Ce principe (siftotav dovévot bakéver) ne s'applique pas seulement au cas précis mentionné par la guémara, mais s'applique également à celui qui dédie un séfer, comme l'écrit le 'Hafets 'Haim à propos de rabbi Yaakov Broyde.
De même, cela s'applique à une personne qui soutient la Torah, par exemple en donnant de l'argent aux yéchivot.

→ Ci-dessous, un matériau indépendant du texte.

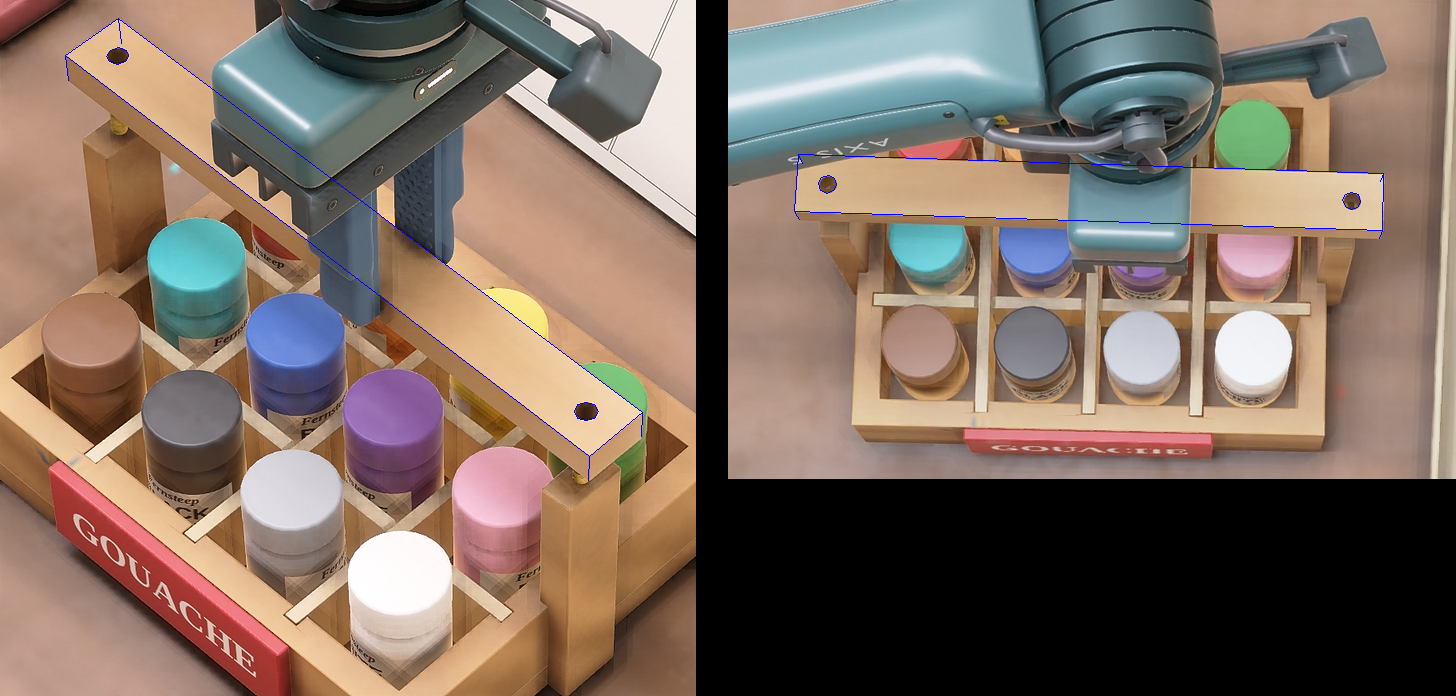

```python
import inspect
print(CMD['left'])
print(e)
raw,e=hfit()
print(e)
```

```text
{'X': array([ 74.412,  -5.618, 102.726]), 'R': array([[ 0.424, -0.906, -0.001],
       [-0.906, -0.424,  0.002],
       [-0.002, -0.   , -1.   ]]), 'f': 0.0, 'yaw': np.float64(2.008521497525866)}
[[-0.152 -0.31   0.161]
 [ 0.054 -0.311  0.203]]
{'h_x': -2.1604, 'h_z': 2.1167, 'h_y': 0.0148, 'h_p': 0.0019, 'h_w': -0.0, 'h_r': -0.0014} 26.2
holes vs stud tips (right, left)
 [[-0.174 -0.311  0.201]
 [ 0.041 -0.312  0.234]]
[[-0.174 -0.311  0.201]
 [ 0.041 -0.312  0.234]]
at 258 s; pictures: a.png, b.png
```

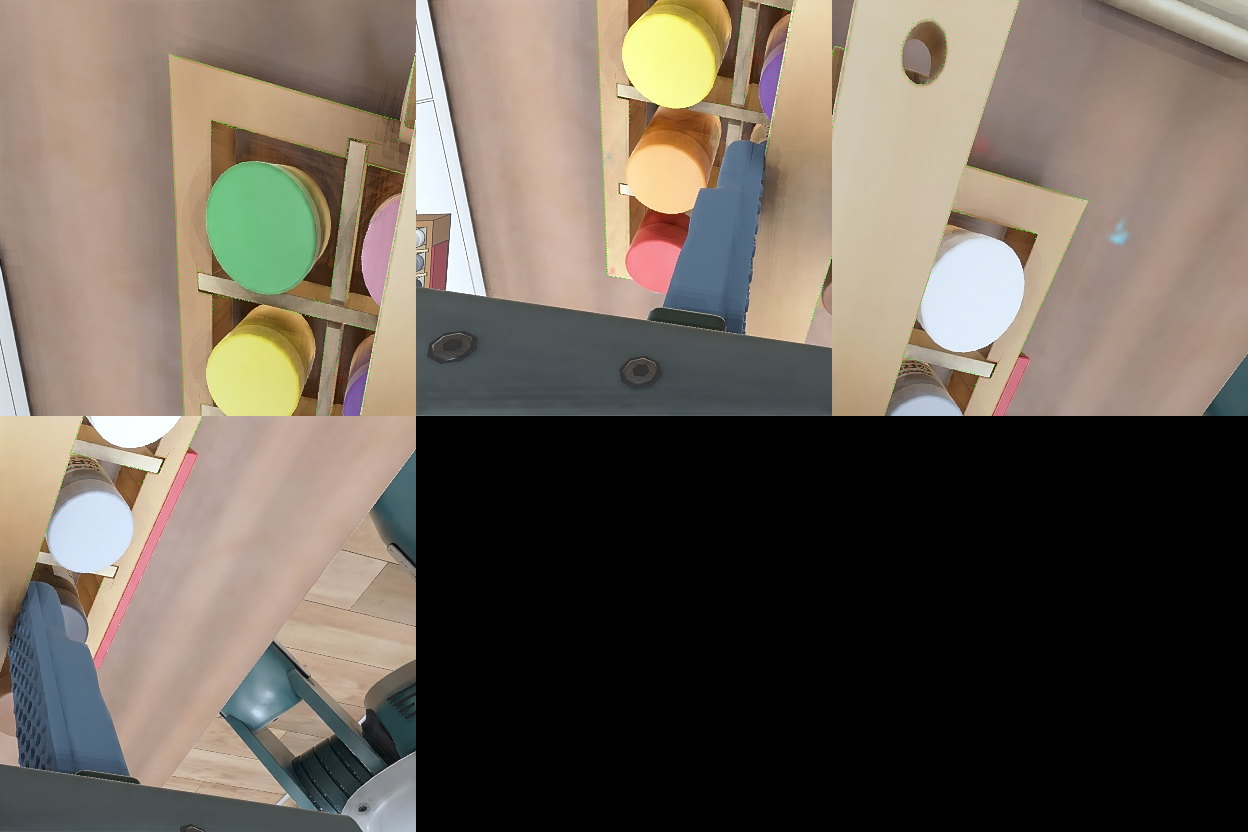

Il arrive parfois qu’une personne soit envahie par des pensées négatives visant à lui faire croire qu’elle n’a aucun espoir pour l’au-delà.
Cette personne doit savoir avec certitude qu’elle est sur le point d’atteindre un niveau spirituel très élevé : celui de se connecter avec Hachem sans chercher à obtenir de récompense, mais en étant animée par un amour intellectuel pur.
[rav Avraham Kook - Kévatsim Yad Kodcho 1 - pinkas 5:35 ]

"Heureux ceux qui font la charité en tout temps" (achré ... assé tsédaka bé'hol ét - Téhilim 106,3).
Comment peut-on faire la charité à tout moment?
Il s'agit d'une référence à celui qui pourvoit aux besoins de ses enfants lorsqu'ils sont jeunes. [guémara Kétoubot 50a]

En effet, on peut accomplir une mitsva lorsqu'on gagne de l'argent, parce qu'on recueille des fonds qui serviront à nourrir ses jeunes enfants. Même dans ce cas, on doit veiller à mener ses affaires honnêtement, afin que la mitsva soit accomplie de manière appropriée.